- Born: May 9, 1892
- Died: August 10, 1973 (aged 81)
- Education: Southern Illinois Normal University, University of Chicago, Northwestern University
- Spouse: Yevnigé Bashian
- Awards: Guggenheim Fellowship (1925) Arthur Tracy Cabot Fellow (1920-21)
- Scientific career
- Fields: neuropathology, neurosurgery, psychiatry
- Workplaces: Peter Bent Brigham Hospital, University of Chicago, Cook County Hospital, University of Illinois at Chicago
- Notable students: Paul Bucy, A. Earl Walker, Leo M. Davidoff, Bernard Pertuiset, Ralph Bingham Cloward, Karl H. Pribram, Clovis Vincent, Sidney Gross

= Percival Bailey =

American neuropathologist, neurosurgeon and psychiatrist

Percival Sylvester Bailey (May 9, 1892 – August 10, 1973) was an American neuropathologist, neurosurgeon and psychiatrist who was a native of rural southern Illinois.
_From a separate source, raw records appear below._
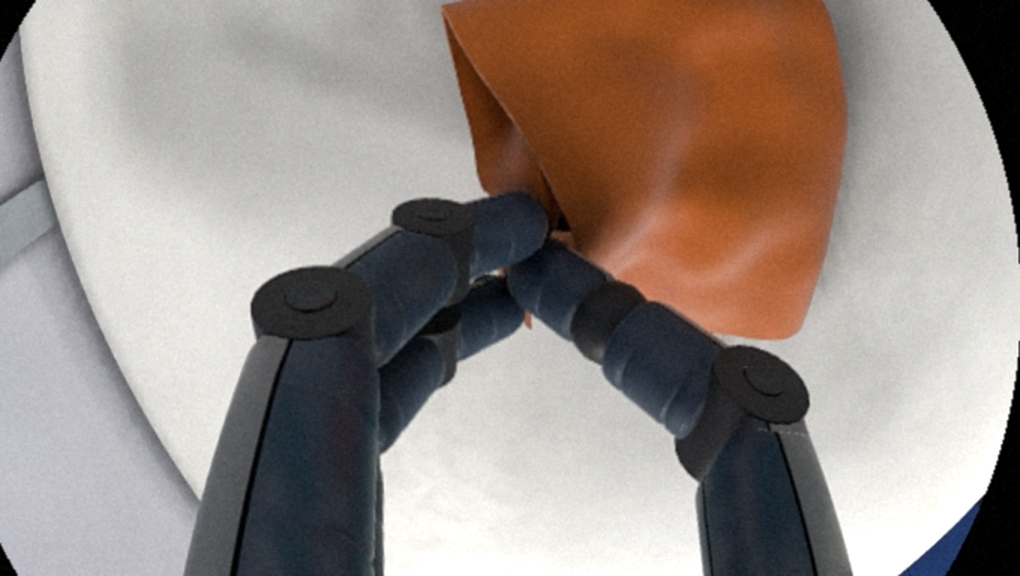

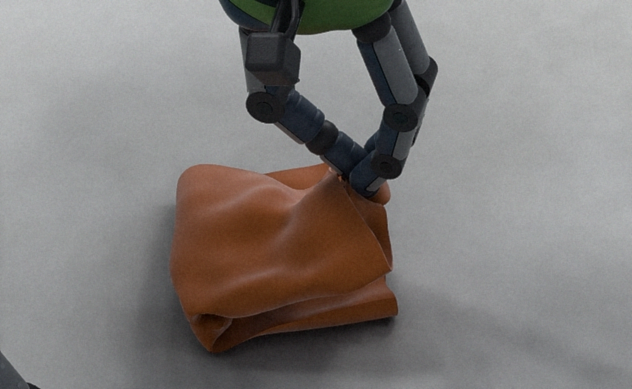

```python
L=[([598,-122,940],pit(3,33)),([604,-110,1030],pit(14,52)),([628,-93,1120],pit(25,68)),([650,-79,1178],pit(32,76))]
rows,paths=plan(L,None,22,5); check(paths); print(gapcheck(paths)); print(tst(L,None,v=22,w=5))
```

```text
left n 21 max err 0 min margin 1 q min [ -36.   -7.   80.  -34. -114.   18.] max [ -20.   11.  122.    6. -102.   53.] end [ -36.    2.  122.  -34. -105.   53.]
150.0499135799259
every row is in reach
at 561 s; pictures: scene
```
He originally studied to become a teacher at Southern Illinois Normal University, but transferred to the University of Chicago in 1912, where he became interested in neurology. In 1918 he graduated from Northwestern University in Evanston, and in 1919 became an assistant to Harvey Cushing at Peter Bent Brigham Hospital in Boston. In 1928 he became head of the neurosurgical department at the University of Chicago, and in 1939 was professor of neurology and neurological surgery at the University of Illinois Chicago. From 1951 he was director of the Illinois State Psychiatric Institute.

Percival Bailey is remembered for his collaborative work with Harvey Cushing, and his important work involving the classification of brain tumors, which prior to his research was in a state of disarray and confusion. From 1922 to 1925, Bailey performed extensive pathological and histological studies of brain tumors, and based on cellular configuration, he created a classification system of thirteen categories. In 1927, he reduced the number of categories to ten.
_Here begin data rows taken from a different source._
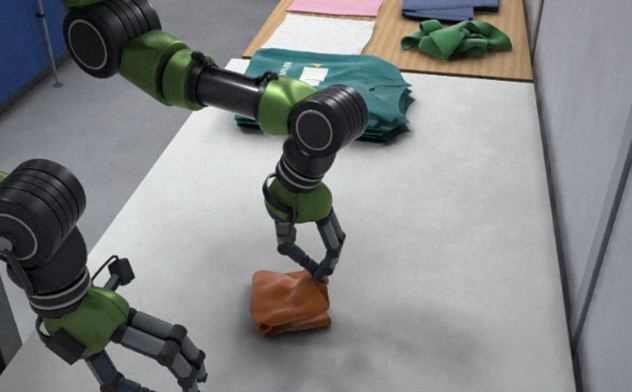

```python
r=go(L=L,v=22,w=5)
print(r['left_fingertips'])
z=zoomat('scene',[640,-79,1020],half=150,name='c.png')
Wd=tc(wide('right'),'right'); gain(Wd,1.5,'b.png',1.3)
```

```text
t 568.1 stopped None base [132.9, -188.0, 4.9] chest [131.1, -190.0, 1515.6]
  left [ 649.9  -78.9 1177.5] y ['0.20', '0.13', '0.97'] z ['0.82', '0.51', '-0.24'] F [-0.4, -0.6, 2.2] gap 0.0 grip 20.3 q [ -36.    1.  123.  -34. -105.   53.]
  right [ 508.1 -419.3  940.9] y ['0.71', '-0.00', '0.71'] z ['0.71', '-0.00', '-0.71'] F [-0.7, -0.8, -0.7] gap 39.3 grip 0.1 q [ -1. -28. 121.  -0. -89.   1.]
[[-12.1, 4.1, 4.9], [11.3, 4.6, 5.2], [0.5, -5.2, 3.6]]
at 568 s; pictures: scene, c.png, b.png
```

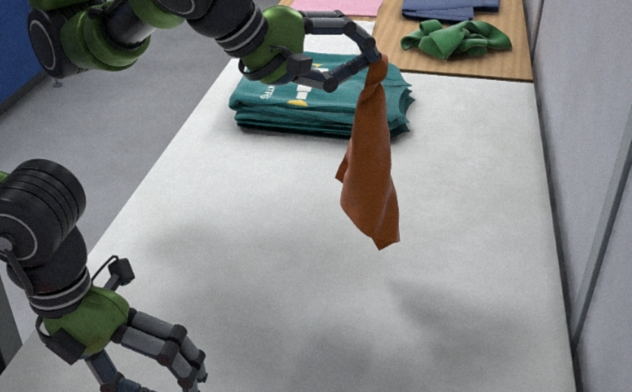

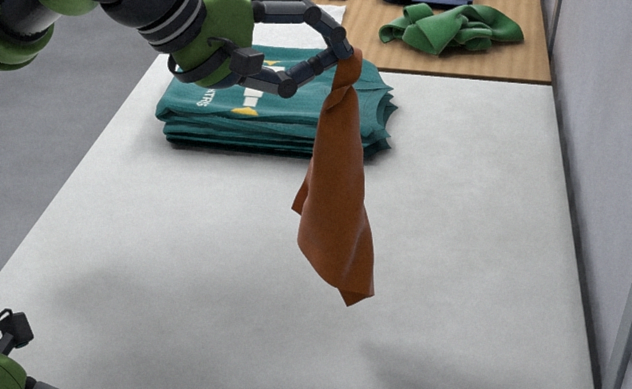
In 1925, Bailey identified a mid-cerebellar glioma that is usually associated with childhood called a medulloblastoma, of which he published an important paper with Cushing titled Medulloblastoma Cerebelli. The two doctors are credited with coining the term "hemangioblastoma".
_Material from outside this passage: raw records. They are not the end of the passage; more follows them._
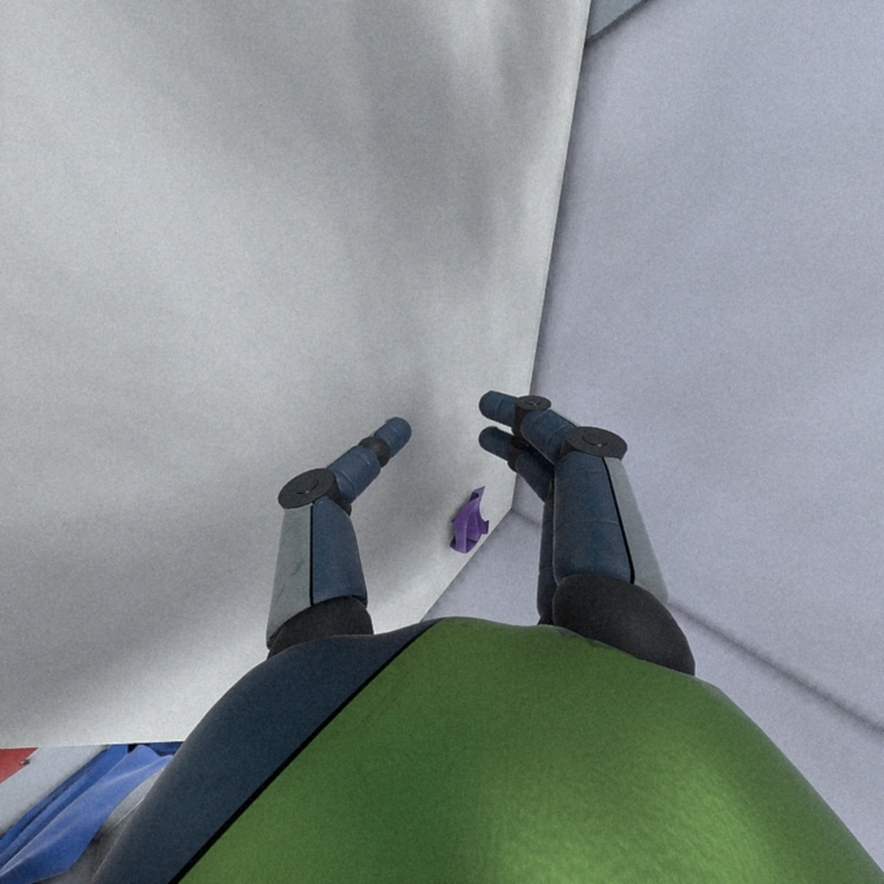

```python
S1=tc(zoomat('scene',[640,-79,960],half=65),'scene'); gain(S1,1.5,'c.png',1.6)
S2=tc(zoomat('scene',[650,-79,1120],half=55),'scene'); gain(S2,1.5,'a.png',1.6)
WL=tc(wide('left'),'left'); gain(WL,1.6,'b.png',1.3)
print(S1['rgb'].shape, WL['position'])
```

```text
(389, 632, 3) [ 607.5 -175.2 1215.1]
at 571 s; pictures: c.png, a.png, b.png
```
With Paul Bucy (1904-1992), Bailey made investigations involving the structure of intracranial tumors and meningeal tumors. The two men were able to confirm that a specific type of tumor (now known as an oligodendroglioma) consisted of oligodendroglia. With Gerhardt von Bonin (1890-1979), Bailey authored two works, "The Neocortex of the Chimpanzee" in 1950 and "The Isocortex of Man" in 1951, which provided an accurate description concerning the cytoarchitecture of the cerebral cortex.

As a psychiatrist, Bailey was a vocal critic of Freudian psychology, which he considered speculative and unscientific. In 1965, he published a book about Freud titled "Sigmund The Unserene".